Abstract

A diversity of twinning and exsolution textures has been observed by transmission electron microscopy in natural kalsilite from volcanic and metamorphic rocks (Mount Nyiragongo, Zaire; Alban Hills, Italy; Kerala, southern India). The phase transitions responsible for these microstructures were examined by high-temperature powder and singlecrystal X-ray diffraction. Pure kalsilite has P63mc symmetry at high temperatures but transforms to its P63 state through a two-phase field, between ∼870 and ∼920 °C. In this two-phase field, the low form coexists with a structure that has a sixfold repeat of its a unit-cell dimension. For ∼Ks88, the high-temperature state is high tetrakalsilite with possible space group P63mc; a two-phase field between ∼890 and ∼930 °C involves the coexistence of this phase with P63 kalsilite. High tetrakalsilite with composition ∼Ks74 reverts to low tetrakalsilite on quenching to room temperature from 950 °C. Lattice-parameter variations, and estimates of the Al-O-Si angles that can be derived from them, imply that the stability limit for the high structural states occurs when the angles for apical and basal O atoms converge.
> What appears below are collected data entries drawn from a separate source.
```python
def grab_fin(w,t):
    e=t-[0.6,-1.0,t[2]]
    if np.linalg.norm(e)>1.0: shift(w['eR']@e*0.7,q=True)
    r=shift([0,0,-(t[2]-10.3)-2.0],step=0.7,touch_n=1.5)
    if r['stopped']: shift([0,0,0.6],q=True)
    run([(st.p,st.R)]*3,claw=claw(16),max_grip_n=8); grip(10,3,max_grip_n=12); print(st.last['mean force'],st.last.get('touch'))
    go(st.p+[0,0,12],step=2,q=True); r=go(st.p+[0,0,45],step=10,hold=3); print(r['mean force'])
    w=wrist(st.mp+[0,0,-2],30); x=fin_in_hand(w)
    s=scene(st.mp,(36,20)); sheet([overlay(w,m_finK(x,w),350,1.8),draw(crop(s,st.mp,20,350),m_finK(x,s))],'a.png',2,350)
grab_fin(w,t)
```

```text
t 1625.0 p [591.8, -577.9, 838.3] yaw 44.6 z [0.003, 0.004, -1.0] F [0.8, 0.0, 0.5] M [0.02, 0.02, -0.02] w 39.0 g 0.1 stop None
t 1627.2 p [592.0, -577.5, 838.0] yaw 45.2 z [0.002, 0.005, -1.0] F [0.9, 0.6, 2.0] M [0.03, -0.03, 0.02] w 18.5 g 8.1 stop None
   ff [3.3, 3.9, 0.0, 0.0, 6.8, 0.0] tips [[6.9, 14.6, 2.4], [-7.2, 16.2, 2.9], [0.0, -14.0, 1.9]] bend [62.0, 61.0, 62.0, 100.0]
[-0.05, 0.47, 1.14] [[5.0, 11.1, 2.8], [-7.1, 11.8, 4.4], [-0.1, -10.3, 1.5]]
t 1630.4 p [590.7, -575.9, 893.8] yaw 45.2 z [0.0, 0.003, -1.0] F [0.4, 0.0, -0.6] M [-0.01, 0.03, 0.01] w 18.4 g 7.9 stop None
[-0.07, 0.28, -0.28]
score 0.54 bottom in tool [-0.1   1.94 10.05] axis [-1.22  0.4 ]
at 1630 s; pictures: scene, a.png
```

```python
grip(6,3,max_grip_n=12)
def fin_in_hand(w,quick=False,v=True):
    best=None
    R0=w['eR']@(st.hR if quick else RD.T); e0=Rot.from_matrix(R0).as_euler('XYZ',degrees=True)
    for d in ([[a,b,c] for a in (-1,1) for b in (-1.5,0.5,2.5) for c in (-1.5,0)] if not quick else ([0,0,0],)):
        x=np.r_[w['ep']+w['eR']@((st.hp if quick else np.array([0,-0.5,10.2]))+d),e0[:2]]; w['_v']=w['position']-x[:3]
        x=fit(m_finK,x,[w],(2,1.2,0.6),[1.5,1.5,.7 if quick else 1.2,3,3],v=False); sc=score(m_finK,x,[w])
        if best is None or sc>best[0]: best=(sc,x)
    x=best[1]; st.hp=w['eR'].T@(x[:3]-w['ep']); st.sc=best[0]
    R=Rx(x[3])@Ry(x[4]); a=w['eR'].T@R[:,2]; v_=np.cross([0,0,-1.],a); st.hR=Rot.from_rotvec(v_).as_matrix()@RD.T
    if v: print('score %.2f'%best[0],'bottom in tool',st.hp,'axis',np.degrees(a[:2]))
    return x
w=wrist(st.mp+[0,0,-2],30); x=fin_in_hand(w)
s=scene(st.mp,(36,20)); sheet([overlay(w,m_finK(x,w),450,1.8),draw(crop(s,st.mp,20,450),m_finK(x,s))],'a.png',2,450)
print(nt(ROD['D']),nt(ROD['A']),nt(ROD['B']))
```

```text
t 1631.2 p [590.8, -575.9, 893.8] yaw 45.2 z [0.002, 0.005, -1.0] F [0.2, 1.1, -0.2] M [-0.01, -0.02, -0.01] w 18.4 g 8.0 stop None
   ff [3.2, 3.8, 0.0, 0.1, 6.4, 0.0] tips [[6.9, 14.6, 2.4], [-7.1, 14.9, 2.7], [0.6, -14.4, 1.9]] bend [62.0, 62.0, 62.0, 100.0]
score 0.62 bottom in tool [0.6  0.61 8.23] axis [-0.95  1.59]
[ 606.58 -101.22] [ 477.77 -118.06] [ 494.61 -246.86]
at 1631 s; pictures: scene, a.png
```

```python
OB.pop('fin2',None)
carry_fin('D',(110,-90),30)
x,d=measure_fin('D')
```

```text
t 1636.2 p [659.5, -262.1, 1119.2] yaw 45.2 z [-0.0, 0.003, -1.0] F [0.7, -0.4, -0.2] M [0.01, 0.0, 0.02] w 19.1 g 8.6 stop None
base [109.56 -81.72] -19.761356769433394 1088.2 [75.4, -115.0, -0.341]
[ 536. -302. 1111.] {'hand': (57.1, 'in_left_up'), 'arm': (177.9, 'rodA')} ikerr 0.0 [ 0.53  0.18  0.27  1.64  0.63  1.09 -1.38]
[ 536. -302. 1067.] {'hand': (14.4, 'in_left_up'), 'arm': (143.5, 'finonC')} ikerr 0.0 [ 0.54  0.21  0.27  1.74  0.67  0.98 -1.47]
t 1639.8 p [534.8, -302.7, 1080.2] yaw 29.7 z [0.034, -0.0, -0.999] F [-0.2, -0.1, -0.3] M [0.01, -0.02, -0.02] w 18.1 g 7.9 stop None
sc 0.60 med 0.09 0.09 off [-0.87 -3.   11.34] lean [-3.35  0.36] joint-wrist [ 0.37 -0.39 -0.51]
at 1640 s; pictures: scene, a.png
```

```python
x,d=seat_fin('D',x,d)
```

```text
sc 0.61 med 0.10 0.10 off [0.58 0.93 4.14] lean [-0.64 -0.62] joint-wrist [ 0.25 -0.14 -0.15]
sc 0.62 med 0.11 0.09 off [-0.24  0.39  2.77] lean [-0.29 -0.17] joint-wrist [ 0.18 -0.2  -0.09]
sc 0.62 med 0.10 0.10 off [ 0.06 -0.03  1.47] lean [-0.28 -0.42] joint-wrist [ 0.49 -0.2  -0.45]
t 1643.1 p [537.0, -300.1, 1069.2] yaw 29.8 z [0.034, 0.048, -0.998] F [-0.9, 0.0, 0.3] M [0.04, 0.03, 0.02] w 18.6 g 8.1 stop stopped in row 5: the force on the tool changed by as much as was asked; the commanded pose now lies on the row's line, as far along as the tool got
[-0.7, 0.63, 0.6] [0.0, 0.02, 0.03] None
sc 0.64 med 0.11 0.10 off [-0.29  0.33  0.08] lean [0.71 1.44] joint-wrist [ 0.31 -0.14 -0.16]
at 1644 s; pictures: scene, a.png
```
At lower temperatures, pure P63 kalsilite appears to have transformed during a metamorphic evolution in nature to an intergrowth of the P63 structure and a structure for which P31 c symmetry is proposed. The latter can be thought of as a polytype of kalsilite, with (001) layers stacked in an eclipsed array rather than in the staggered array of normal low kalsilite. In this regard, KAlSiO4 seems to be remarkably similar to KLiSO4. If ∼ 3-12 mol% NaAlSiO4 is present in solid solution, a P63 structure with an a parameter √3 greater than normal low kalsilite develops. An anomaly in the lattice parameters of Ks88 suggests that the transition temperature below which this superstructure develops may be ∼500 °C. Natural nepheline exsolved from kalsilite displays merohedral twinning, which can be accounted for by a P63mc → P63 transition during cooling. Transformation behavior in the Ne-Ks system may be explained, at least qualitatively, in terms of Na-K ordering between cavity sites, ordering of basal O atoms between two sites on either side of the mirror plane parallel to the c axis of P63mc structures, ordering of apical O atoms between three sites, and coupling between all these processes.